RE: What gives a religion the right to claim their fantasy is correct and the rest false?
November 20, 2016 at 1:39 pm
(November 20, 2016 at 3:46 am)BeeDeePee Wrote:(November 19, 2016 at 10:57 am)vorlon13 Wrote: For the early decades/centuries of Christianity, there wasn't a bible, manual, users guide or website to go check. Word of mouth is how it spread, and congregations were on their own in regards as to how they were going to interpret the 5th, 10th or 20th hand version of the Christ story they heard in their specific village.

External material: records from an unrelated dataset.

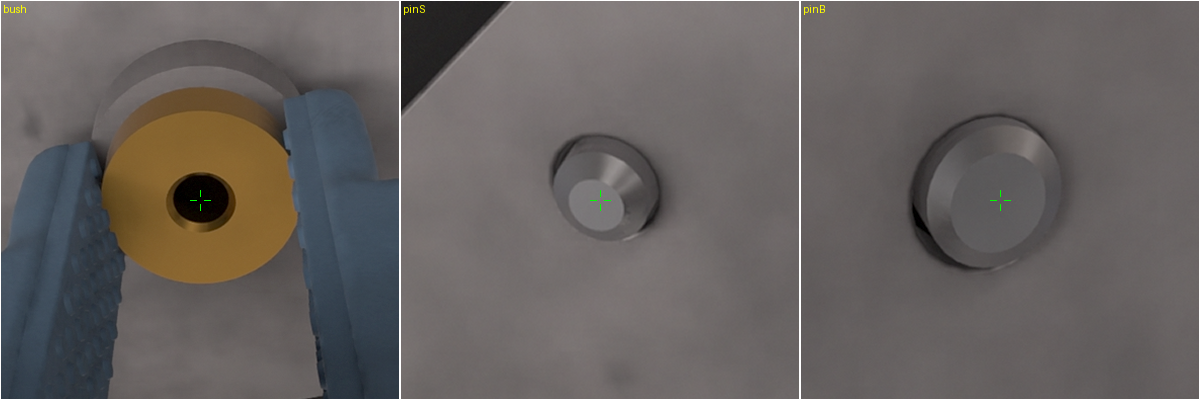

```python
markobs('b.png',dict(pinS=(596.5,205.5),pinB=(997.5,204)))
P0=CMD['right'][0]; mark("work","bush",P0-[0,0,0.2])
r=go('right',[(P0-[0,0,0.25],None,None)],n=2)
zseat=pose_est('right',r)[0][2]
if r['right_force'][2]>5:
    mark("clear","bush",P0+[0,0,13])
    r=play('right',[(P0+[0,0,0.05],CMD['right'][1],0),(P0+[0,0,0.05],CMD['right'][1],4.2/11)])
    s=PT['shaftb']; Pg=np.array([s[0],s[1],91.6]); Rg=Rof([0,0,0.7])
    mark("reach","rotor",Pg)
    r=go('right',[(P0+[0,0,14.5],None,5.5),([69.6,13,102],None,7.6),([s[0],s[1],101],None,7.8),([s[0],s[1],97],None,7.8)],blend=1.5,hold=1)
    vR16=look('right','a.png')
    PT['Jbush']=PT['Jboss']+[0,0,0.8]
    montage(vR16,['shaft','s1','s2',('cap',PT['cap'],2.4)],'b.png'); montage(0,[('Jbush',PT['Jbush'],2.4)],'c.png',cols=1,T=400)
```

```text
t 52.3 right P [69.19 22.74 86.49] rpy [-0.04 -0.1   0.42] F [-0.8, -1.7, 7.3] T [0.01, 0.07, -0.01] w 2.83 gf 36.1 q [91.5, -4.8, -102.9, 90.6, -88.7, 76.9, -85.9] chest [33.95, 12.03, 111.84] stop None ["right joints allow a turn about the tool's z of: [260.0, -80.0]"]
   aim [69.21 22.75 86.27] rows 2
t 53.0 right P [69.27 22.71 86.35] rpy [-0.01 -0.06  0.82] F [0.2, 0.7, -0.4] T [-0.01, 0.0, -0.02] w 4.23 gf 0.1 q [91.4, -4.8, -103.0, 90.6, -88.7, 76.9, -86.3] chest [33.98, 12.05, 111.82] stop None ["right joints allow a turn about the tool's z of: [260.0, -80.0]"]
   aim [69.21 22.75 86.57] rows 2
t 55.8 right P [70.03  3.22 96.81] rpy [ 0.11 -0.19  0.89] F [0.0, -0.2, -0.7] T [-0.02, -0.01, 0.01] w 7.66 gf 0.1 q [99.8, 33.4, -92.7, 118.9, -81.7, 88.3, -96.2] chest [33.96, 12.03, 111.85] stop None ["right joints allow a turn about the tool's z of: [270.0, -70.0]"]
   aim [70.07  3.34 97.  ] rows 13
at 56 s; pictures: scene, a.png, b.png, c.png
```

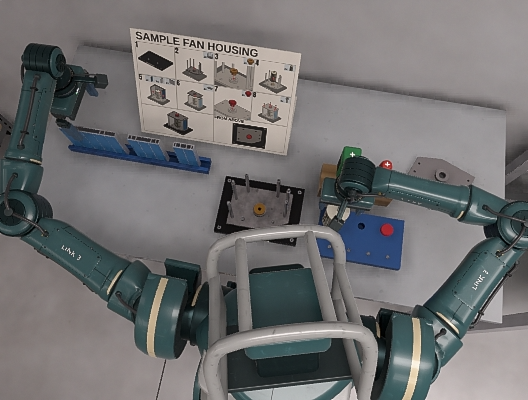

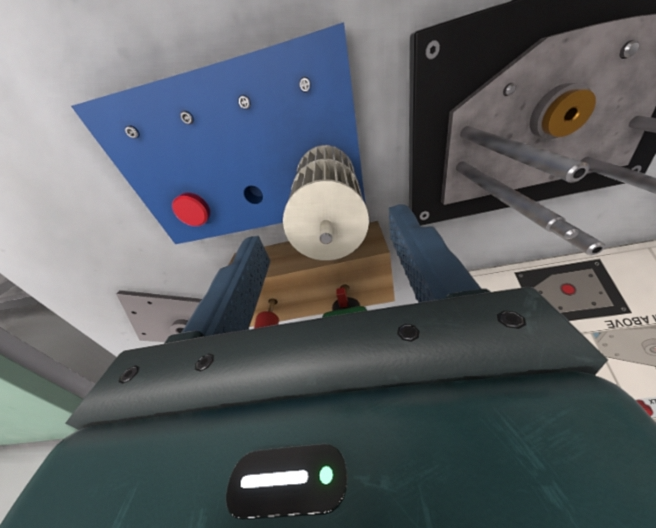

This unsystem would guaranty all manner of HIDEOUS and VILE blasphemies and heresies to spread like cancer, and literally no 2 of the early churches would have been hewing to the same actual beliefs, and you're looking at total chaos dogma wise. And since these early churches were populated with unavoidably illiterate congregations who left precious little of a paper trail, or even a simple count of how many of them there were, the true number of Christian denoms would be significantly larger, but even a guess about the actual number would just that, a wild guess.
Though your assertion regarding diversity in the Early Christianity and non-existence of the canonical list of scriptures is evidently true, it stays unrelated to the argument I raised above.
It doesn't matter how diverse Early Christianity was, or what subjects they (dis)agreed upon. What matters is that almost every christian-based religion today accepts the Bible as divinely inspired book. That supposedly divinely inspired book tells us explicitly that the Church was established in the 1st century AD, as well as that its existence would prolong until the Second Coming (though this interpretation might not be perfectly true from ecclesiological standpoint of many traditional churches [e.g. Roman Catholic, Eastern Orthodox, etc.], it provides a necessary and sufficient basis for our discussion here, and is evident from the text itself).
Therefore, the argument in a form of syllogism goes as follows:
P1: genuine Christian church exists from the 1st century AD (X) and will last until the Second Coming (Y).
P2: most of the 70,000+ christian-based religions don't exist from the 1st century AD.
C: most of the 70,000+ christian-based religions don't possess at least one conceptually necessary property (X) that genuine Christian church possesses according to the Bible.
Or, regarding the n existing churches in the 1st century AD:
P1: genuine Christian church exists from the 1st century AD (X) and will last until the Second Coming (Y).
P2: most of the n existing churches in the 1st century AD don't exist today.
C: most of the n existing churches in the 1st century don't possess one conceptually necessary property (Y) that genuine Christian church possesses according to the Bible.
It goes without saying that this is no evidence of any sort, since the first premise is dependent upon one's willingness to accept the Bible as divinely inspired book. This argument works specifically under the assumption that one accepts said claim, either truly or for the purpose of debate. Thus, though my conclusions are by all means logically valid, they are not necessarily true.
God gave His Word for no other reason than it would be kept.
Don't overthink this.
The granting of a pardon is an imputation of guilt, and the acceptance a confession of it.